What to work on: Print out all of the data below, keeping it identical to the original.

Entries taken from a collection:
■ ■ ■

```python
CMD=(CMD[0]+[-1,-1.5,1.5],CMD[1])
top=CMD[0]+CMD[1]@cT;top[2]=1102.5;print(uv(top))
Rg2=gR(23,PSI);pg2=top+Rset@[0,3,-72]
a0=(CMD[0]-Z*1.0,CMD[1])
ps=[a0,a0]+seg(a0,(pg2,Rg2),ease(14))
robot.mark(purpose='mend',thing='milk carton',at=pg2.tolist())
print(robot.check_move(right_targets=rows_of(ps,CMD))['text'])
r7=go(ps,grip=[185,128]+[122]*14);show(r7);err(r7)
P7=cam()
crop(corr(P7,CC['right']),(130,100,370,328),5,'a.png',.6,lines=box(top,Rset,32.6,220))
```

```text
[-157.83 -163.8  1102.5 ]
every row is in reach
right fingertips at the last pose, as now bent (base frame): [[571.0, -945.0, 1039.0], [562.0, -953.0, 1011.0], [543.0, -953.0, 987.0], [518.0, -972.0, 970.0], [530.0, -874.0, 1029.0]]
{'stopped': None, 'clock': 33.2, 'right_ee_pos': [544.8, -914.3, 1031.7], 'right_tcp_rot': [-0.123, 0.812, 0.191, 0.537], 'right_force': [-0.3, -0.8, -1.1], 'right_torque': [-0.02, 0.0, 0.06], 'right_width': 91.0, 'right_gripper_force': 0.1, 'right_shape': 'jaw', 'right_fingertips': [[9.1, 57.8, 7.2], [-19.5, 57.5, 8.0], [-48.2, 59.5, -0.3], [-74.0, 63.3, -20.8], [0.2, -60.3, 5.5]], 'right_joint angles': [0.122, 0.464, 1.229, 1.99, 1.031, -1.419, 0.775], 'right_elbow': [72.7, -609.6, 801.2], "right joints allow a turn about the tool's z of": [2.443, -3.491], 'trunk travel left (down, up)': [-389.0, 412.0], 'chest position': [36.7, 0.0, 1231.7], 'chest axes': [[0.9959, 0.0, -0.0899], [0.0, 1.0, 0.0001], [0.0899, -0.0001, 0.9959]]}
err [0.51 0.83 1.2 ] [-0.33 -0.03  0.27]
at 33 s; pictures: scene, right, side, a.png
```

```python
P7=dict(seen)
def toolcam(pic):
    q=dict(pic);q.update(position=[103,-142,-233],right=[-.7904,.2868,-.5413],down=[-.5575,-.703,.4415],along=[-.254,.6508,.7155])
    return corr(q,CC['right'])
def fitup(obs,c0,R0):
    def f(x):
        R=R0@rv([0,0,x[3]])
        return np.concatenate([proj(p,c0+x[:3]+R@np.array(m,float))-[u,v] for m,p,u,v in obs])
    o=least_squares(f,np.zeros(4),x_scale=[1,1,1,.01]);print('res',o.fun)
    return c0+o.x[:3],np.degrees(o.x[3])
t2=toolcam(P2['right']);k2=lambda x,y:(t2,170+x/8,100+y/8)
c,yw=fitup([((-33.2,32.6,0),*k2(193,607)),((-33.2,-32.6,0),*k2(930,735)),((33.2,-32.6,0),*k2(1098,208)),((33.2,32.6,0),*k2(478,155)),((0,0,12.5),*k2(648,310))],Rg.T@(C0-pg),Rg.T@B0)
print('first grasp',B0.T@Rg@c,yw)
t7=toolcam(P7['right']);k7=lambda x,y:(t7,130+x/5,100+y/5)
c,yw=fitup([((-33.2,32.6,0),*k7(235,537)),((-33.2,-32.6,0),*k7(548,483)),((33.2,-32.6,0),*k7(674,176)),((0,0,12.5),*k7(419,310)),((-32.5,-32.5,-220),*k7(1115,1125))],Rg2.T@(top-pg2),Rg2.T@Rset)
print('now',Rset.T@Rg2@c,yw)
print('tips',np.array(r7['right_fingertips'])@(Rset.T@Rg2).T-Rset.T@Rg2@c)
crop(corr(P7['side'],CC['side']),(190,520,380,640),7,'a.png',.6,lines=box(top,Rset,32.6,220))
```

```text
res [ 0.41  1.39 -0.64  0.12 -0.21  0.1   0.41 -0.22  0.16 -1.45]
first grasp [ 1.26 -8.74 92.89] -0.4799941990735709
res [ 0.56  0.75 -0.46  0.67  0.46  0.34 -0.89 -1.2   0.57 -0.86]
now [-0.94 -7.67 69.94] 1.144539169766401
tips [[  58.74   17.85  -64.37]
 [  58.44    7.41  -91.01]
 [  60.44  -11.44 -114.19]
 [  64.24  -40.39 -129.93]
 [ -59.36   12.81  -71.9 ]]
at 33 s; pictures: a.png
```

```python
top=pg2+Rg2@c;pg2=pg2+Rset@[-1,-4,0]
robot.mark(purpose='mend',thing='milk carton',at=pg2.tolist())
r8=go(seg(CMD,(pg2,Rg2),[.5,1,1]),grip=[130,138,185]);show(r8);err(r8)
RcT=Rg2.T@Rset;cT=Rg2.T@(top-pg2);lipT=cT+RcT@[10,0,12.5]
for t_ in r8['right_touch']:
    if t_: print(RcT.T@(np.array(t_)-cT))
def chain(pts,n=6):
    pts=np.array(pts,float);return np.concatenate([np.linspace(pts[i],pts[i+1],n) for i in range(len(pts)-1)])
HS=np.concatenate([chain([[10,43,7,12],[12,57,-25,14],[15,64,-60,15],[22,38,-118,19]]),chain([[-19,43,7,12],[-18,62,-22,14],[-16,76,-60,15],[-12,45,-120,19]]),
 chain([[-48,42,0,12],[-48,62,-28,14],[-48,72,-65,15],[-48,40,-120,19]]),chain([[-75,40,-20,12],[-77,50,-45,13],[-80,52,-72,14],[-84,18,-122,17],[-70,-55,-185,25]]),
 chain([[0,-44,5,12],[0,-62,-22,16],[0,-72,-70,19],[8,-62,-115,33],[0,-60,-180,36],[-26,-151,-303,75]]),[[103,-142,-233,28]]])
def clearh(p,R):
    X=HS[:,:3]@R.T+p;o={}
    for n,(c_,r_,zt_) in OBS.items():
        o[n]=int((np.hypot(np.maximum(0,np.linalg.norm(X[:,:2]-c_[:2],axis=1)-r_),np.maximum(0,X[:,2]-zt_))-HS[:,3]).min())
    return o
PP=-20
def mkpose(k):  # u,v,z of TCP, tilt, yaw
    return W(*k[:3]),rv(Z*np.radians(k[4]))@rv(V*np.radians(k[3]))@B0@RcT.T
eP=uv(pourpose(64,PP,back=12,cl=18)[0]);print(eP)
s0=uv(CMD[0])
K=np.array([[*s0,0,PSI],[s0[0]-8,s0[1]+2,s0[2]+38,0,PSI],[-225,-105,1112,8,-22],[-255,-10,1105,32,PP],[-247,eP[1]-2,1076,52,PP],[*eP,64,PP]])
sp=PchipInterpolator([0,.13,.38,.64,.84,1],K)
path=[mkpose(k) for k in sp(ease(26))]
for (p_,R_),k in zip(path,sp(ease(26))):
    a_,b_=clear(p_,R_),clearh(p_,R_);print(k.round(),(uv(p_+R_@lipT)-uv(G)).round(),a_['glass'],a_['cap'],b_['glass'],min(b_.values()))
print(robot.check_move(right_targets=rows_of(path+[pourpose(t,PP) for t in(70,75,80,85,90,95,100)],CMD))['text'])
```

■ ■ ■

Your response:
```python
CMD=(CMD[0]+[-1,-1.5,1.5],CMD[1])
top=CMD[0]+CMD[1]@cT;top[2]=1102.5;print(uv(top))
Rg2=gR(23,PSI);pg2=top+Rset@[0,3,-72]
a0=(CMD[0]-Z*1.0,CMD[1])
ps=[a0,a0]+seg(a0,(pg2,Rg2),ease(14))
robot.mark(purpose='mend',thing='milk carton',at=pg2.tolist())
print(robot.check_move(right_targets=rows_of(ps,CMD))['text'])
r7=go(ps,grip=[185,128]+[122]*14);show(r7);err(r7)
P7=cam()
crop(corr(P7,CC['right']),(130,100,370,328),5,'a.png',.6,lines=box(top,Rset,32.6,220))
```

```text
[-157.83 -163.8  1102.5 ]
every row is in reach
right fingertips at the last pose, as now bent (base frame): [[571.0, -945.0, 1039.0], [562.0, -953.0, 1011.0], [543.0, -953.0, 987.0], [518.0, -972.0, 970.0], [530.0, -874.0, 1029.0]]
{'stopped': None, 'clock': 33.2, 'right_ee_pos': [544.8, -914.3, 1031.7], 'right_tcp_rot': [-0.123, 0.812, 0.191, 0.537], 'right_force': [-0.3, -0.8, -1.1], 'right_torque': [-0.02, 0.0, 0.06], 'right_width': 91.0, 'right_gripper_force': 0.1, 'right_shape': 'jaw', 'right_fingertips': [[9.1, 57.8, 7.2], [-19.5, 57.5, 8.0], [-48.2, 59.5, -0.3], [-74.0, 63.3, -20.8], [0.2, -60.3, 5.5]], 'right_joint angles': [0.122, 0.464, 1.229, 1.99, 1.031, -1.419, 0.775], 'right_elbow': [72.7, -609.6, 801.2], "right joints allow a turn about the tool's z of": [2.443, -3.491], 'trunk travel left (down, up)': [-389.0, 412.0], 'chest position': [36.7, 0.0, 1231.7], 'chest axes': [[0.9959, 0.0, -0.0899], [0.0, 1.0, 0.0001], [0.0899, -0.0001, 0.9959]]}
err [0.51 0.83 1.2 ] [-0.33 -0.03  0.27]
at 33 s; pictures: scene, right, side, a.png
```

```python
P7=dict(seen)
def toolcam(pic):
    q=dict(pic);q.update(position=[103,-142,-233],right=[-.7904,.2868,-.5413],down=[-.5575,-.703,.4415],along=[-.254,.6508,.7155])
    return corr(q,CC['right'])
def fitup(obs,c0,R0):
    def f(x):
        R=R0@rv([0,0,x[3]])
        return np.concatenate([proj(p,c0+x[:3]+R@np.array(m,float))-[u,v] for m,p,u,v in obs])
    o=least_squares(f,np.zeros(4),x_scale=[1,1,1,.01]);print('res',o.fun)
    return c0+o.x[:3],np.degrees(o.x[3])
t2=toolcam(P2['right']);k2=lambda x,y:(t2,170+x/8,100+y/8)
c,yw=fitup([((-33.2,32.6,0),*k2(193,607)),((-33.2,-32.6,0),*k2(930,735)),((33.2,-32.6,0),*k2(1098,208)),((33.2,32.6,0),*k2(478,155)),((0,0,12.5),*k2(648,310))],Rg.T@(C0-pg),Rg.T@B0)
print('first grasp',B0.T@Rg@c,yw)
t7=toolcam(P7['right']);k7=lambda x,y:(t7,130+x/5,100+y/5)
c,yw=fitup([((-33.2,32.6,0),*k7(235,537)),((-33.2,-32.6,0),*k7(548,483)),((33.2,-32.6,0),*k7(674,176)),((0,0,12.5),*k7(419,310)),((-32.5,-32.5,-220),*k7(1115,1125))],Rg2.T@(top-pg2),Rg2.T@Rset)
print('now',Rset.T@Rg2@c,yw)
print('tips',np.array(r7['right_fingertips'])@(Rset.T@Rg2).T-Rset.T@Rg2@c)
crop(corr(P7['side'],CC['side']),(190,520,380,640),7,'a.png',.6,lines=box(top,Rset,32.6,220))
```

```text
res [ 0.41  1.39 -0.64  0.12 -0.21  0.1   0.41 -0.22  0.16 -1.45]
first grasp [ 1.26 -8.74 92.89] -0.4799941990735709
res [ 0.56  0.75 -0.46  0.67  0.46  0.34 -0.89 -1.2   0.57 -0.86]
now [-0.94 -7.67 69.94] 1.144539169766401
tips [[  58.74   17.85  -64.37]
 [  58.44    7.41  -91.01]
 [  60.44  -11.44 -114.19]
 [  64.24  -40.39 -129.93]
 [ -59.36   12.81  -71.9 ]]
at 33 s; pictures: a.png
```

```python
top=pg2+Rg2@c;pg2=pg2+Rset@[-1,-4,0]
robot.mark(purpose='mend',thing='milk carton',at=pg2.tolist())
r8=go(seg(CMD,(pg2,Rg2),[.5,1,1]),grip=[130,138,185]);show(r8);err(r8)
RcT=Rg2.T@Rset;cT=Rg2.T@(top-pg2);lipT=cT+RcT@[10,0,12.5]
for t_ in r8['right_touch']:
    if t_: print(RcT.T@(np.array(t_)-cT))
def chain(pts,n=6):
    pts=np.array(pts,float);return np.concatenate([np.linspace(pts[i],pts[i+1],n) for i in range(len(pts)-1)])
HS=np.concatenate([chain([[10,43,7,12],[12,57,-25,14],[15,64,-60,15],[22,38,-118,19]]),chain([[-19,43,7,12],[-18,62,-22,14],[-16,76,-60,15],[-12,45,-120,19]]),
 chain([[-48,42,0,12],[-48,62,-28,14],[-48,72,-65,15],[-48,40,-120,19]]),chain([[-75,40,-20,12],[-77,50,-45,13],[-80,52,-72,14],[-84,18,-122,17],[-70,-55,-185,25]]),
 chain([[0,-44,5,12],[0,-62,-22,16],[0,-72,-70,19],[8,-62,-115,33],[0,-60,-180,36],[-26,-151,-303,75]]),[[103,-142,-233,28]]])
def clearh(p,R):
    X=HS[:,:3]@R.T+p;o={}
    for n,(c_,r_,zt_) in OBS.items():
        o[n]=int((np.hypot(np.maximum(0,np.linalg.norm(X[:,:2]-c_[:2],axis=1)-r_),np.maximum(0,X[:,2]-zt_))-HS[:,3]).min())
    return o
PP=-20
def mkpose(k):  # u,v,z of TCP, tilt, yaw
    return W(*k[:3]),rv(Z*np.radians(k[4]))@rv(V*np.radians(k[3]))@B0@RcT.T
eP=uv(pourpose(64,PP,back=12,cl=18)[0]);print(eP)
s0=uv(CMD[0])
K=np.array([[*s0,0,PSI],[s0[0]-8,s0[1]+2,s0[2]+38,0,PSI],[-225,-105,1112,8,-22],[-255,-10,1105,32,PP],[-247,eP[1]-2,1076,52,PP],[*eP,64,PP]])
sp=PchipInterpolator([0,.13,.38,.64,.84,1],K)
path=[mkpose(k) for k in sp(ease(26))]
for (p_,R_),k in zip(path,sp(ease(26))):
    a_,b_=clear(p_,R_),clearh(p_,R_);print(k.round(),(uv(p_+R_@lipT)-uv(G)).round(),a_['glass'],a_['cap'],b_['glass'],min(b_.values()))
print(robot.check_move(right_targets=rows_of(path+[pourpose(t,PP) for t in(70,75,80,85,90,95,100)],CMD))['text'])
```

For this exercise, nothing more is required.